空間が切り裂かれ、大鎌をもち美しいワンレングスの青みがかった髪の美女が現れた。
「あ、あなたは...。」
「ふふふ...。今だけはあなたの味方...。さあ。」
美女はみほの手をとって、自らが大鎌であけた直径2mほどの孔のなかにみほをつれこんた。
大鎌であけられた孔は数秒経たないうちに消えていた。
トリューニヒトは帰ってきて驚いた。しかし、自分以外は知らないはずの部屋だ。マスコミはだまらせてはいるが、だれかを疑ったら自分がしたことが明るみに出る。公邸に勤務している人間をだれかこっそり処刑しても家族が不審に思うだろう。地球教の支所に問い合わせたがわからないという。人をだまし、国民をだまして狡猾に生きてきた彼にとっては珍しい敗北だった。自分がだまされる側の立場に立ったのだ。歯ぎしりしてあきらめるしかなかった。

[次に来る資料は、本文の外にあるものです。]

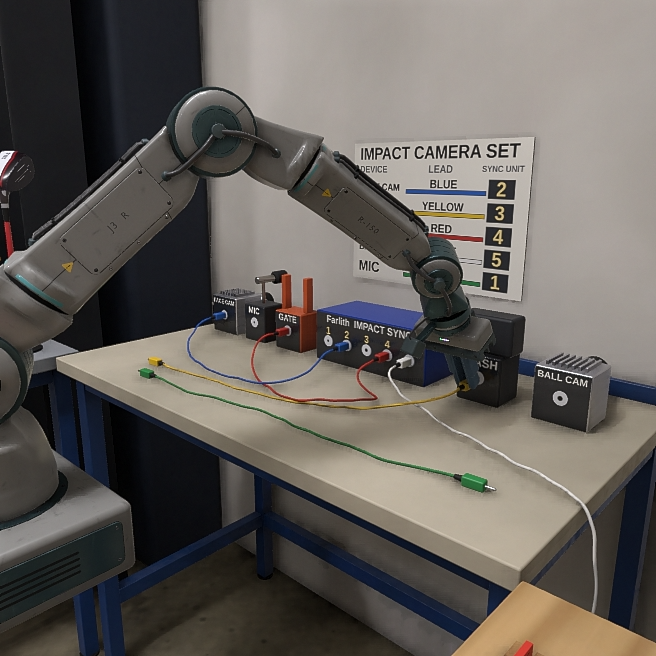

一方、ヤンの副官フレデリカと沙織は、なすがままではなかった。三時間のうちに14ヶ所に手分けして電話し、ベイ少将の居場所をつきとめた。トリューニヒトのオフィスを出たところをマシュンゴ准尉を伴ったフレデリカにつかまってしまった。
「ヤン提督の副官として上司との面会を要求します。提督はどこへおいでですか。」
「みぽ、西住中将の副官として、上司との面会を要求します。提督はどこへおいでですか。」
沙織は、フレデリカにならってあわててタメ口を改める。
「国家の最高機密に属することだ。面会など許可できないし、提督の居場所も教えられない。」
「わかりました。査問会とは非公開の精神的拷問を指して言うのですね。」
「グリーンヒル大尉、言葉を慎みたまえ。」
「ちがうとおっしゃるのなら、査問会の公開、弁護人の同席、および被査問者との面会を重ねて要求します。」
「そんな要求には応じられない。」
「応じられない理由はなんでしょうか?」
「答える必要を認めない。」
「では、国民的英雄であるヤン提督を、一部の政府高官が、非合法、恣意的に精神的l私刑にかけた、と報道機関に報せてよろしいのですね。」
「どこの報道機関も応じてくれないよ。それどころか君自身が国家機密保護法の適用をうけ、軍法会議でしかるべき罰を受けることになるが...。」
ベイはほくそえむ。
「軍法会議には該当いたしません。国家機密保護法には、査問会なるものの規定はございませんし、その内情を公開したとところで犯罪を構成することはありえません。どうしてもヤン提督の人権を無視して秘密の査問会を強行なさるのでしたら、こちらも可能な限りの手段をとらせていただきます。」
「父親が父親なら、娘も娘だ。」
とベイは毒を含んだセリフを吐いた。
「ひどい。そんな言い方ないでしょう!」
沙織も抗議するが、ベイは余裕だ。提出されたが、反対論が多く、「議場騒然」として議決されなかった法令の議事録を、議決されたことにして、合法化させればいい。データの改ざんなどいくらでも可能だ。情報公開法を悪用して、意思決定過程の情報だから公開できなかったとすればクリアーだ。なにしろトリューニヒトという後ろ盾がいる。不正はやり放題だ。自分は言われたとおりにしただけと言うだけだ。
マシュンゴは憤然として腕をふるわしたが、フレデリカがなにもいわなかったので動かなかった。
フレデリカのへイゼルの瞳は、ひそかな怒りでたとえれば炎に映えるエメラルドの色に燃え上がるかのようだった。沙織の瞳も、彼女には珍しく怒りの色がうかんでいる。
「フレデリカさん、こうなったら、ビュコック長官に...。」
「沙織、上からそういうことをやるのは本当は好ましくないの。何事にも手続きがあるのよ。」
とフレデリカはなだめるものの、
「でも、正論が通用しない人たちや権力に媚びる人たちばかりになっているようなら、仕方ないわ。沙織、マシュンゴ准尉、やりたくはなかったけど最後の手段よ。ビュコック司令長官にお目にかかって事情を聞いていただきましょう。」
「はい。」
マシュンゴはだまってうなずき、沙織は明るく答えた。
さて、何十枚も紙を無駄にしたが、ヤンはようやく辞表を書き上げた。イゼルローンで待っている皆に申し訳ない気持ちもあったが、トリューニヒトの子分たちとこれ以上つきあいきれない。あんな手はそうそう使えるものじゃない。ヤンは、自分がいなくてもイゼルローン要塞なら落ちないだろうと考えて気分を鎮めたのだった。
ところでそのころイゼルローン要塞では...
「キャゼルヌ少将...。」
聞き覚えのある、おとなしいがどこかはりのある少女の声がキャゼルヌの耳に入ってきた。